Low-Dimensional Metal-Organic Magnets as a Route toward the S = 2 Haldane Phase

Abstract

Metal-organic magnets (MOMs), modular magnetic materials where metal atoms are connected by organic linkers, are promising candidates for next-generation quantum technologies. MOMs readily form low-dimensional structures and so are ideal systems to realize physical examples of key quantum models, including the Haldane phase, where a topological excitation gap occurs in integer-spin antiferromagnetic (AFM) chains.
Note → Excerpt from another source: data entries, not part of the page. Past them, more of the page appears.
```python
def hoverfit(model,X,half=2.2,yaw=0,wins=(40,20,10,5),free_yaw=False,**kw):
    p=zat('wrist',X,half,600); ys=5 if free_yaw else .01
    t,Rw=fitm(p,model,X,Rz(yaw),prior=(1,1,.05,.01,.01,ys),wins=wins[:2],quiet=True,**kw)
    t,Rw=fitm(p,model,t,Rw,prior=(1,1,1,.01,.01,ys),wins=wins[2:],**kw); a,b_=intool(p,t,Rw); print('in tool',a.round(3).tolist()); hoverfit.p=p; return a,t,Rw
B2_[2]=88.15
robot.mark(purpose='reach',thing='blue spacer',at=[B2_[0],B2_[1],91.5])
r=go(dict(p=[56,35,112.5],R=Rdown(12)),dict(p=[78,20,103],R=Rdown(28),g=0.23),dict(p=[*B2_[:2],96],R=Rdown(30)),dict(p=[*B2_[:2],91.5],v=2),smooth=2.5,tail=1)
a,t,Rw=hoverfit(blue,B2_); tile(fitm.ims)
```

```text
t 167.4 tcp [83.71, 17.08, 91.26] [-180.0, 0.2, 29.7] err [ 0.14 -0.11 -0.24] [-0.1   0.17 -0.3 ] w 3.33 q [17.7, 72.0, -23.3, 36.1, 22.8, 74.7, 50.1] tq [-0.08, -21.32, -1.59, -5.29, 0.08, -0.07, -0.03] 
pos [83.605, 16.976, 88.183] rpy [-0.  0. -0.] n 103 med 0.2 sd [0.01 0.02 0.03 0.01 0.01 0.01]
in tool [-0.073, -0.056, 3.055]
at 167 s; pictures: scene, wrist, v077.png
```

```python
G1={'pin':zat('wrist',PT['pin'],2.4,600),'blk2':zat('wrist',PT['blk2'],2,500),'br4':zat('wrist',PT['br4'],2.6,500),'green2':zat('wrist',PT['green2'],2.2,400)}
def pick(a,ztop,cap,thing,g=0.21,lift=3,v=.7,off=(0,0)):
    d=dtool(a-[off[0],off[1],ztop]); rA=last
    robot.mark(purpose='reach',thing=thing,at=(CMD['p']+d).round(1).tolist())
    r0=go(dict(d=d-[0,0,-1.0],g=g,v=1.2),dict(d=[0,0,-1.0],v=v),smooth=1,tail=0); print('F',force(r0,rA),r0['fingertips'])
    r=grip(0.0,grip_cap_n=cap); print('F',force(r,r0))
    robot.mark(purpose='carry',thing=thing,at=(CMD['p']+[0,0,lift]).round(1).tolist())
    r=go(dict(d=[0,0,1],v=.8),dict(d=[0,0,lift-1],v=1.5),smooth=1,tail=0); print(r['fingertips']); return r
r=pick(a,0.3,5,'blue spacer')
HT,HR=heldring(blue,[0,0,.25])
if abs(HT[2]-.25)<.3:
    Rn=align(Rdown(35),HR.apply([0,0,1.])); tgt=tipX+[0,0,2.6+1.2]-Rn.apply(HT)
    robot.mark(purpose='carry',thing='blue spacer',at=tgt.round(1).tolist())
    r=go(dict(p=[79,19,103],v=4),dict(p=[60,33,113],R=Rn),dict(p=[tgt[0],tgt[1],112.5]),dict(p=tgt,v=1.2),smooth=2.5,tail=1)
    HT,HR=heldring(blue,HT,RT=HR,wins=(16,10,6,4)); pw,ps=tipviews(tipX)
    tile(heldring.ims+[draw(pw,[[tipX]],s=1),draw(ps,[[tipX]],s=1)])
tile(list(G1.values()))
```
Thus, far the Haldane phase has only been identified for S = 1, with S ≥ 2 still unrealized because the larger spin imposes more stringent requirements on the magnetic interactions. Here, we report the structure and magnetic properties of CrCl2(pym) (pym = pyrimidine), a new quasi-1D S = 2 AFM MOM. We show, using X-ray and neutron diffraction, bulk property measurements, density-functional theory calculations, and inelastic neutron spectroscopy (INS), that CrCl2(pym) consists of AFM CrCl2 spin chains (J1 = −1.13(4) meV) which are weakly ferromagnetically coupled through bridging pym (J2 = 0.10(2) meV), with easy-axis anisotropy (D = −0.15(3) meV). We find that, although small compared to J1, these additional interactions are sufficient to prevent observation of the Haldane phase in this material. Nevertheless, the proximity to the Haldane phase together with the modularity of MOMs suggests that layered Cr(II) MOMs are a promising family to search for the elusive S = 2 Haldane phase.